Вместе со стилягой Бобом из Зининой жизни стал и уходить джаз и мечты о платье с воланами. Машу пугало надрывное звучание саксофона, раздражал рок-н-ролл и возбуждал буги-вуги. Пришлось вернуться к классике и заполнить Шопеном и Штраусом подоконник Тамариной комнаты.
– Он говорит: «Я умнею!» – Тамарины щеки пылают, глаза горят живым блеском, она стоит на коленях перед матрасом, водит мелом по разложенному на нем куску материи.
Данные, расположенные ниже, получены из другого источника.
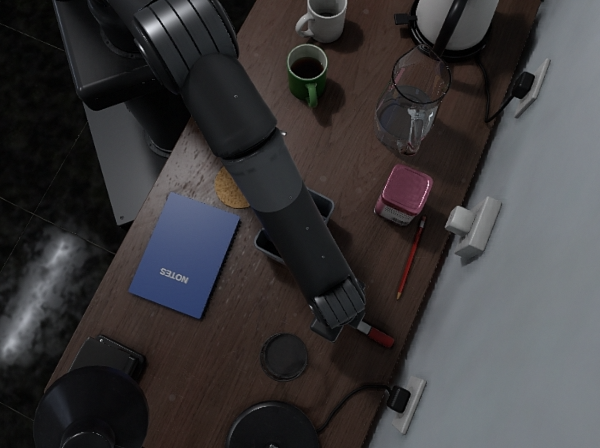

– Кто? – Зина пытается ухищрениями впихнуть в девятимесячную Машу хоть сколько-нибудь чайных ложек каши.
– Миша. Он говорит, что джаз – это, конечно, замечательно, но классика есть классика, и каждый уважающий себя человек...
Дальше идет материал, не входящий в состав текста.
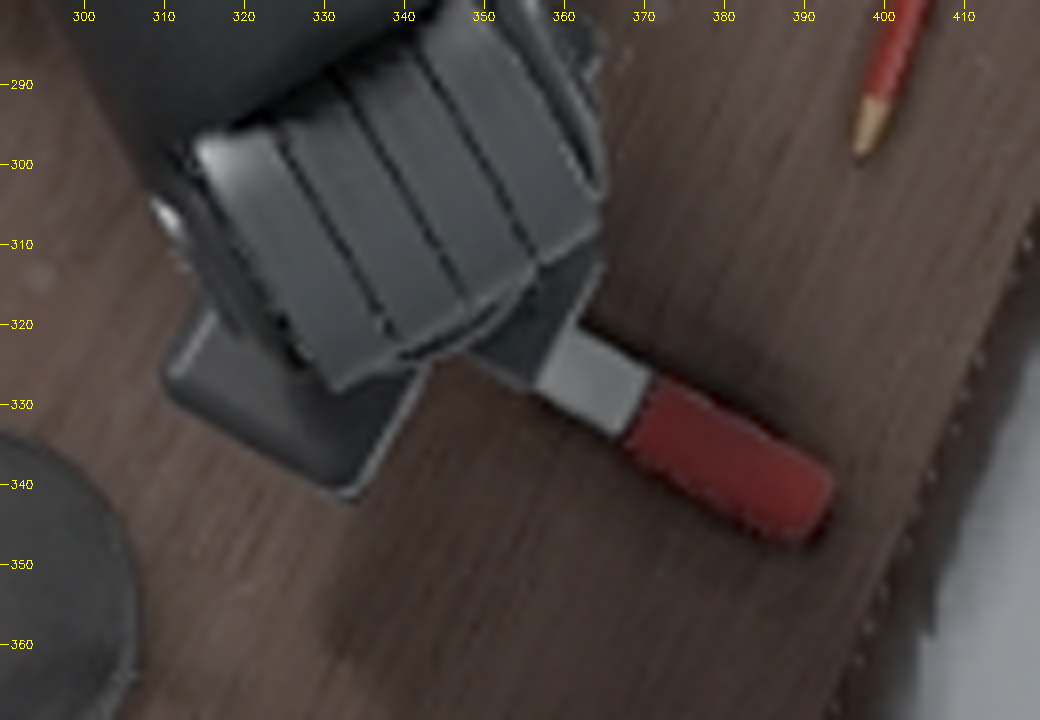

– Погоди! Как это он тебе говорит? Он же не приезжал, Фельдман твой, и Машку не видел, коляску, и ту с оказией передал.
– Вот так, – Тамара вытягивает из-под матраса внушительную пачку писем. – Так и общаемся. – Она роется в ворохе бумаг, вынимает один из конвертов: – Ага, нашла. Слушай! «Без музыки жизнь была бы ошибкой, музыка – самый сильный мир магии». Здорово сказал, правда?
– Здорово, – соглашается Зинка. О том, что первым это произнес Ницше, она Тамаре не сообщает, но чувствует, что знакомство с загадочным мужем соседки, которого она до сих пор еще не видела, стало для нее теперь еще более притягательным. А вместе с тем личность этого человека теперь из совершенно загадочной превратилась в определенно любопытную.
– Ох, Зинаида, какая же я счастливая! – Тамара мечтательно прижимает к груди письмо.
– Ты? – Зина не может сдержать иронии. – Ешь, Маня! Давай-давай! А то вместо Бетховена будет тебе Бах. Да-да, бах-бах, и не на скрипке, а по попе.
– Я, конечно! Ведь у меня же самое главное в жизни есть.
– Это что же?
– Ты даешь! Любовь, конечно!
– Мама говорит: «Главное – здоровье!»
– Тю-ю-ю... Да я здорова, как бык.
Здоровая, как бык, Тамара через год попадет под машину. Умереть – не умрет, но и жить не останется: превратится в овощ, лежащий на кровати и изредка выполняющий команду: «Ешь, Тома! Давай-давай!» Зинка опять будет плакать какими-то смешанными, бесконечными слезами: горькими, жалостливыми, злыми и безысходными. А потом они кончатся и, как всегда, наступит облегчение, и забрезжит надежда, и приоткроется дверь, над которой кто-то повесил табличку с надписью «выход».